Carbonell has devised well-known algorithms and methods for machine translation, with the ultimate dream being a foolproof Star Trek-like universal translator. His bigger mission, along with his fellow scientists at LTI, is to develop technologies that get the right information to the right people at the right time in the right language in the right media at the right level of detail. They call it their Bill of Rights. “Our work aims to permit considerably more understanding and communication worldwide.” For instance, he is building tools to help preserve minority languages on the brink of extinction, and released his data on Haitian Creole last winter to speed development of a Web-based translation system for use by relief workers on the earthquake-ravaged island.
And machine translation is just one important piece of this puzzle. Other research is ongoing in fields such as information retrieval and Web search engines, text mining, digital libraries and speech recognition and synthesis.

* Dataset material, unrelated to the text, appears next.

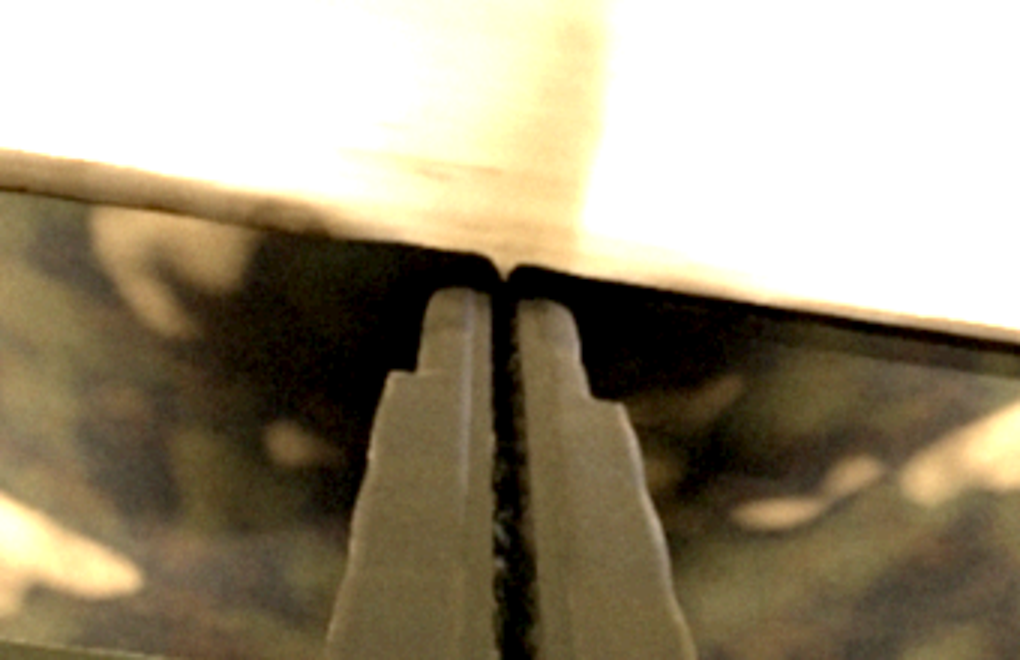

Call the Port Authority of Allegheny County after business hours, and you will receive help finding the right bus from “Let’s Go,” a speech recognition system created by LTI scientist Maxine Eskenazi and her colleagues. Another program is being built to allow Pittsburgh residents to report potholes and snow removal issues on nights and weekends when the city’s 311 operators aren’t staffing the phones.Eskenazi also has developed an algorithm that can pinpoint and correct foreign speakers’ pronunciation errors in English. This technology was licensed to a company called Carnegie Speech, whose software is being used worldwide to teach English faster and more effectively to call-center employees, international pilots and healthcare workers. Military personnel are turning to Carnegie Speech to learn Russian and Iraqi Arabic.

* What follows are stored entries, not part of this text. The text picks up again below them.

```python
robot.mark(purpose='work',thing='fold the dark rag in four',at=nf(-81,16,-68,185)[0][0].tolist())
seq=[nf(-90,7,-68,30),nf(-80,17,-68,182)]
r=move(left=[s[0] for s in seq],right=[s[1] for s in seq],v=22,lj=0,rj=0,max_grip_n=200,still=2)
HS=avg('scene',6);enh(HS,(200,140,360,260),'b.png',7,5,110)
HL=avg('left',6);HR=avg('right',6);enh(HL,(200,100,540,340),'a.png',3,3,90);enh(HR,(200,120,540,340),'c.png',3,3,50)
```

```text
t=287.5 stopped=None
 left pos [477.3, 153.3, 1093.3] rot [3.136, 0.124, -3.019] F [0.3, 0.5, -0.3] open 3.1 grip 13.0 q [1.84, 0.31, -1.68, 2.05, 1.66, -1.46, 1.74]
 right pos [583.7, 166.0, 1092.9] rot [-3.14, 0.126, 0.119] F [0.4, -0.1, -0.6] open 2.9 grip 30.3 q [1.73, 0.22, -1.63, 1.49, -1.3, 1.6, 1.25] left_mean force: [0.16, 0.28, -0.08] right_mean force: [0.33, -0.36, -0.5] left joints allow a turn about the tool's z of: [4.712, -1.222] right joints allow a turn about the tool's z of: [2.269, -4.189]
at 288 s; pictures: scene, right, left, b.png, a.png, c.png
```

“At some point you want to give back and see the things you do actually benefit people,” Eskenazi says. “That’s been the greatest part of spinning off a company.”
In fact, a dozen or so other language technology companies in the region are doing their part to give back, stimulating the local economy while helping facilitate global communication. Among the most well-known are Vocollect and Vivisimo. LTI spinoffs Cepstral, M*Modal, Bueda, and Akustica are also working to tear down the proverbial Tower of Babel, one innovation at a time. “It’s underappreciated how big a player Pittsburgh is in the language technology business,” says Byron Spice, former science editor at the Pittsburgh Post-Gazette and director of media relations at Carnegie Mellon’s School of Computer Science.
One of the newest ventures on the scene is Safaba, a Squirrel Hill-based start-up launched in 2009 by Carnegie Mellon associate research professor Alon Lavie and partner Bob Olszewski. Safaba is developing software to make custom machine translation solutions affordable for commercial clients, helping to meet the growing demand for fast, accurate translation services.
“The thing that’s fascinated me since I started working on machine translation was that this wasn’t just some theoretical problem in computer science,” Lavie says. “It was something where if I made some real contributions, I would probably see, in my lifetime, those contributions helping people on a day-to-day basis.”
You can experience some of this potential firsthand by downloading the Jibbigo speech translation app for your iPhone, created by Carnegie Mellon computer science professor Alex Waibel. You talk in one language, and it talks back in another. For example, you say: “Hello. How are you?” Your phone replies: “Hola. Cómo estás?”Jibbigo currently translates between English and Spanish, Japanese, Chinese and Iraqi Arabic. If only it could convert my daughter’s daily stream of “nos” and temper tantrums into “yeses” and rational dialogue. An automated English-“toddler-ese” translator. Now that would be innovation, indeed.